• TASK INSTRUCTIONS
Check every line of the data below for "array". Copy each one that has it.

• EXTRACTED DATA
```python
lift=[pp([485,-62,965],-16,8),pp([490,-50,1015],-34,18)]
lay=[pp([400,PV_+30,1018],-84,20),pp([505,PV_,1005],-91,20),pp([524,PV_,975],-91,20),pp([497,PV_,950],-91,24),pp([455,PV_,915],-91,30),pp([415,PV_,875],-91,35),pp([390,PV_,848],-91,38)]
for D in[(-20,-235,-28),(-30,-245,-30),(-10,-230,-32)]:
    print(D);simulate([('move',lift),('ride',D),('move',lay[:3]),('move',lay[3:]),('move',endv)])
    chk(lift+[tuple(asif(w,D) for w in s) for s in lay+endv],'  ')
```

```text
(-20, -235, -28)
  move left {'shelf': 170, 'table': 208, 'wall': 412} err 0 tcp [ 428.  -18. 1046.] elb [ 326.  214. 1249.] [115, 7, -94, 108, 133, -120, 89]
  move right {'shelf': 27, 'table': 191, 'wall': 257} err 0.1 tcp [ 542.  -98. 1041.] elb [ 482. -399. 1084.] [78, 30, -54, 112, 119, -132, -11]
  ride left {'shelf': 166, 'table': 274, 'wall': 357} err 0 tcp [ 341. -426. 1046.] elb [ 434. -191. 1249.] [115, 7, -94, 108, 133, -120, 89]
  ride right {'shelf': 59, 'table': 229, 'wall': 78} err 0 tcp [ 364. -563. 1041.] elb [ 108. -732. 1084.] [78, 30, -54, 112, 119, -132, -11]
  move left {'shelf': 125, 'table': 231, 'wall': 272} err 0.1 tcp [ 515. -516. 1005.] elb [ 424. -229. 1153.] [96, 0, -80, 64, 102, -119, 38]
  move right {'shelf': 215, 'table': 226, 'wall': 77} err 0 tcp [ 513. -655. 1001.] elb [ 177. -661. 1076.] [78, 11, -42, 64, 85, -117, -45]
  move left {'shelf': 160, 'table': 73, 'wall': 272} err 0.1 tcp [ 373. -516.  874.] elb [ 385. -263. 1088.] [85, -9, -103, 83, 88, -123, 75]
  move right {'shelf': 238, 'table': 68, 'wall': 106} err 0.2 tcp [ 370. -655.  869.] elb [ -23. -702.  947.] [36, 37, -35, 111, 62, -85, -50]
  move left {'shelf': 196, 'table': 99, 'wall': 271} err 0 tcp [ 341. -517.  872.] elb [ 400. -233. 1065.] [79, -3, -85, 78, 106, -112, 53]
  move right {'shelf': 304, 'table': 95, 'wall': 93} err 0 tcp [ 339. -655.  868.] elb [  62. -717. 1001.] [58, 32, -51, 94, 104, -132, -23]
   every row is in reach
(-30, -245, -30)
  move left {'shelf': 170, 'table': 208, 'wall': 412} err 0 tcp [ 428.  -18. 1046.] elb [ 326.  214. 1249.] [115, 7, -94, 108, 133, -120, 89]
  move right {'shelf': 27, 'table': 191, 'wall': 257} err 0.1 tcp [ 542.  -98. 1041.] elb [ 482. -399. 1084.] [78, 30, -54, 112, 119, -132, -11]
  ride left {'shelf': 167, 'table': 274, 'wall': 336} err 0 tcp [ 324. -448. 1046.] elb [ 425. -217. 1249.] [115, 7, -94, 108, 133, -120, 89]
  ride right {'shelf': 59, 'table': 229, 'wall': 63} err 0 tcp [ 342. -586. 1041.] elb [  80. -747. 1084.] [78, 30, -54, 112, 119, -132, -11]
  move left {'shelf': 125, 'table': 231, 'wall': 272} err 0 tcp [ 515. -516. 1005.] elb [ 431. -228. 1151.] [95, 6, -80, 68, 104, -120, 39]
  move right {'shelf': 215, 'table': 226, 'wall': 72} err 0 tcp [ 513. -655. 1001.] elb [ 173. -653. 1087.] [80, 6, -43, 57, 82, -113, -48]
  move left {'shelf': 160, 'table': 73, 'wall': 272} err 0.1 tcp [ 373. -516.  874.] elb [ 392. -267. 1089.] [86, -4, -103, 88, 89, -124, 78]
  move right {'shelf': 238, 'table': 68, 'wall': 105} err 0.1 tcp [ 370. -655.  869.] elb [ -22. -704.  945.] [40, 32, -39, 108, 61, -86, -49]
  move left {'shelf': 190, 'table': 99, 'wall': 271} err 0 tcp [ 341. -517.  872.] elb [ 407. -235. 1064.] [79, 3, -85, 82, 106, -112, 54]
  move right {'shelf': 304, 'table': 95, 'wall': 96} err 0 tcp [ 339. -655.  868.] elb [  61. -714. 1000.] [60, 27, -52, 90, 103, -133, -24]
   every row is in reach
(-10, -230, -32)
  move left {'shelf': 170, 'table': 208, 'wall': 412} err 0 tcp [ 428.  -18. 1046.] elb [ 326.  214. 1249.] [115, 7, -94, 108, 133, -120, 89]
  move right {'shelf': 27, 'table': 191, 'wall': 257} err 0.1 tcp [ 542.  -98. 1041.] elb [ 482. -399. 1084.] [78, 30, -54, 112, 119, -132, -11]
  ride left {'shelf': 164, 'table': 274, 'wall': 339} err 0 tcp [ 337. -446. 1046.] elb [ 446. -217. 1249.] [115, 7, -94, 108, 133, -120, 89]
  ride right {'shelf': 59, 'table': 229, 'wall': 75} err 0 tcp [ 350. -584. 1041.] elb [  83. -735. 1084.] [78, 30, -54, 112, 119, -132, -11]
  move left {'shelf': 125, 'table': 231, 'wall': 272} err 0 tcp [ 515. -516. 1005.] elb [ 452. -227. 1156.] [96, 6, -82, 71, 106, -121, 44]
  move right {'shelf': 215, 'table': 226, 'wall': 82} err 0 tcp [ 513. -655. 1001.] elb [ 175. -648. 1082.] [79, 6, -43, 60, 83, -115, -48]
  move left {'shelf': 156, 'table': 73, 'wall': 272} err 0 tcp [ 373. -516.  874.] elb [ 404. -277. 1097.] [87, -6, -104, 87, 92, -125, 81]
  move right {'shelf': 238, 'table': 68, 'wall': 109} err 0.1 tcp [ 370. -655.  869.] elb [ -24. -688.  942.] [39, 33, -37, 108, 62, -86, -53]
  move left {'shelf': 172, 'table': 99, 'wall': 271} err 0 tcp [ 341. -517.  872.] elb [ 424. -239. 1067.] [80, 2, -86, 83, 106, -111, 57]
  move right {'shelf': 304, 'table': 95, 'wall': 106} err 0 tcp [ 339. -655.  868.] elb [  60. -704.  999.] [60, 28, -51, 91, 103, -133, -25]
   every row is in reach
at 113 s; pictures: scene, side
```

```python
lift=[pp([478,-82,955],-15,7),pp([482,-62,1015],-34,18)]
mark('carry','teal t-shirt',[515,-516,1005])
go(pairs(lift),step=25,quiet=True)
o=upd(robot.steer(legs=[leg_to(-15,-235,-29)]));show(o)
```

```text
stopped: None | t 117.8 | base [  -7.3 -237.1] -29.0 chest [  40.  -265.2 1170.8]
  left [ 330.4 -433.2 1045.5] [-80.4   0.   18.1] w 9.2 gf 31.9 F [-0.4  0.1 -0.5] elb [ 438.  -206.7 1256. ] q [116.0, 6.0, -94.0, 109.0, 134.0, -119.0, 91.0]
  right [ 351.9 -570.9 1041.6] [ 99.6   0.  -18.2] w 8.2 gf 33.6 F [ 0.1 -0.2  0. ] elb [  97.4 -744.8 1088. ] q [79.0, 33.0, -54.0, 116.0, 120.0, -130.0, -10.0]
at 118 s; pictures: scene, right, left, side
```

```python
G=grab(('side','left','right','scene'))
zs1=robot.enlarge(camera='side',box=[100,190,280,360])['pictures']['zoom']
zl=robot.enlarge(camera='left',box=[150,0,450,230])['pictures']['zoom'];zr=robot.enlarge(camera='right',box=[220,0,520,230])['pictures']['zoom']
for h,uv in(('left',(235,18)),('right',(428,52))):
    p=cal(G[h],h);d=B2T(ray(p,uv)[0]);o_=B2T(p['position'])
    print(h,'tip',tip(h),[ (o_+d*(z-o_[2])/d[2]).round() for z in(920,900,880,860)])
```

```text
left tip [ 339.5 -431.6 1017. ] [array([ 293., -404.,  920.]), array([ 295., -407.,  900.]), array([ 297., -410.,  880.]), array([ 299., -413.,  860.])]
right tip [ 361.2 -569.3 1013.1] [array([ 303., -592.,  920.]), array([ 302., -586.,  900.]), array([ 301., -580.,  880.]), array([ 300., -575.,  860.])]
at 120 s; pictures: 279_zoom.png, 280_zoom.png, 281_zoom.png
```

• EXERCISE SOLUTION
left tip [ 339.5 -431.6 1017. ] [array([ 293., -404.,  920.]), array([ 295., -407.,  900.]), array([ 297., -410.,  880.]), array([ 299., -413.,  860.])]
right tip [ 361.2 -569.3 1013.1] [array([ 303., -592.,  920.]), array([ 302., -586.,  900.]), array([ 301., -580.,  880.]), array([ 300., -575.,  860.])]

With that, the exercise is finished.